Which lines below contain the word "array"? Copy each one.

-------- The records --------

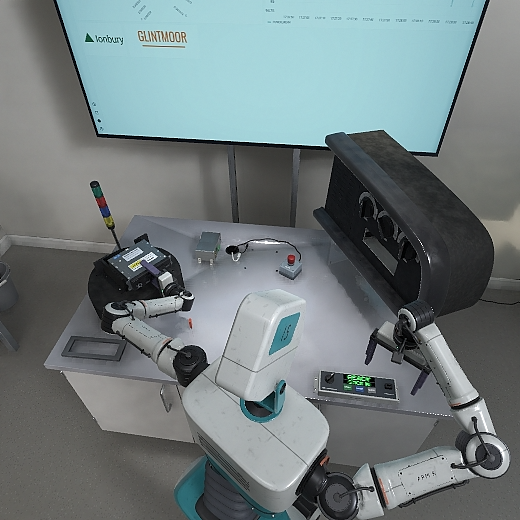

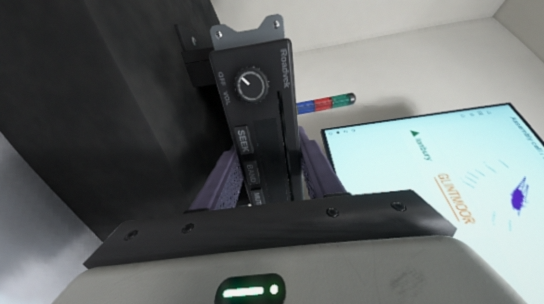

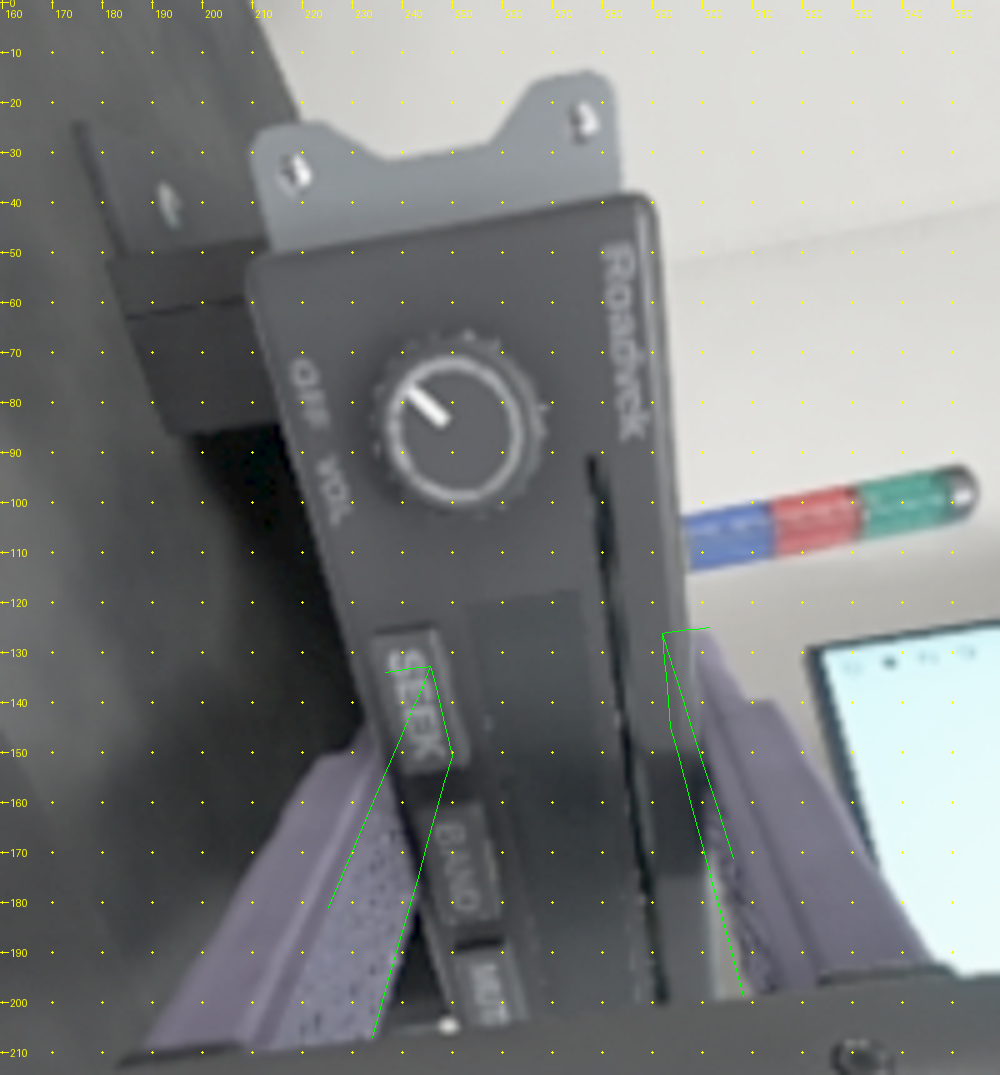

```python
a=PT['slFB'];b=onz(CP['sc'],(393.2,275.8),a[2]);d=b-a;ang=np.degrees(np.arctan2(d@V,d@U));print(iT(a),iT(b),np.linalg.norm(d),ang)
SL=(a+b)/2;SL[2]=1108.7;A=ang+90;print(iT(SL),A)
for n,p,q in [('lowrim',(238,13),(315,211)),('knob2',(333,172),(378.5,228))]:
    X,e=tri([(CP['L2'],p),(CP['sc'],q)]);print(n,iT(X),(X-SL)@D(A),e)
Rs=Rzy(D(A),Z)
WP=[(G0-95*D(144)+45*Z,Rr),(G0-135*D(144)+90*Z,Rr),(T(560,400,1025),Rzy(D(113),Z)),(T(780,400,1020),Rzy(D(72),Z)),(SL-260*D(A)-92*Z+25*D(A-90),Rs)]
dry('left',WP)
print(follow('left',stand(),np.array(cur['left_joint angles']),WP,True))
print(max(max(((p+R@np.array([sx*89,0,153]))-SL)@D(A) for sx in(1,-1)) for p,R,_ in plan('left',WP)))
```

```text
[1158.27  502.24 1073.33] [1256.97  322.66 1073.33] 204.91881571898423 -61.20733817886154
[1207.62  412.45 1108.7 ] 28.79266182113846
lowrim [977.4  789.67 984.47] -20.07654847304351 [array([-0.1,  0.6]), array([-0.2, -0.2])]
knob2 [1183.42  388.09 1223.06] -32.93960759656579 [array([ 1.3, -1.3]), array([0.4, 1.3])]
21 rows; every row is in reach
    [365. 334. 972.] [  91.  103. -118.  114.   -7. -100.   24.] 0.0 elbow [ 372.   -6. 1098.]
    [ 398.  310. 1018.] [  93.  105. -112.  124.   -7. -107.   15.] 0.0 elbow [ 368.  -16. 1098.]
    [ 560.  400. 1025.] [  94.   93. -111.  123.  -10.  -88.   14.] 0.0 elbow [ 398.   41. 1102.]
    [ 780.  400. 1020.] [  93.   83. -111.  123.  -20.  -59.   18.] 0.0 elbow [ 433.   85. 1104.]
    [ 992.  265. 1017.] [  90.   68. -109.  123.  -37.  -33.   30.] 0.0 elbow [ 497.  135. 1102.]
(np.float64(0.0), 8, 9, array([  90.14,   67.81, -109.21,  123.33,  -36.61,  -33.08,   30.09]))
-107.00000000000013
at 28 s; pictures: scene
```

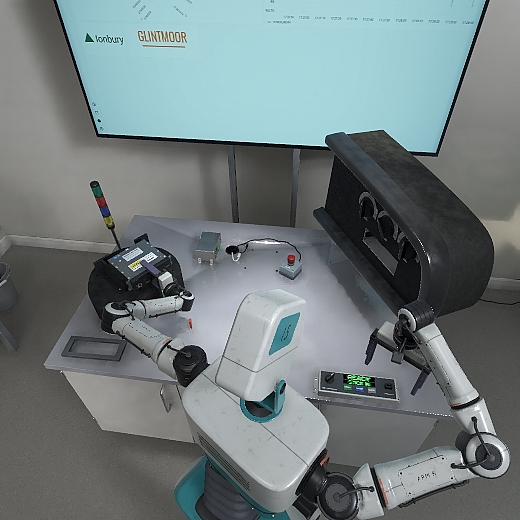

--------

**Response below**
print(follow('left',stand(),np.array(cur['left_joint angles']),WP,True))
print(max(max(((p+R@np.array([sx*89,0,153]))-SL)@D(A) for sx in(1,-1)) for p,R,_ in plan('left',WP)))
lowrim [977.4  789.67 984.47] -20.07654847304351 [array([-0.1,  0.6]), array([-0.2, -0.2])]
knob2 [1183.42  388.09 1223.06] -32.93960759656579 [array([ 1.3, -1.3]), array([0.4, 1.3])]
(np.float64(0.0), 8, 9, array([  90.14,   67.81, -109.21,  123.33,  -36.61,  -33.08,   30.09]))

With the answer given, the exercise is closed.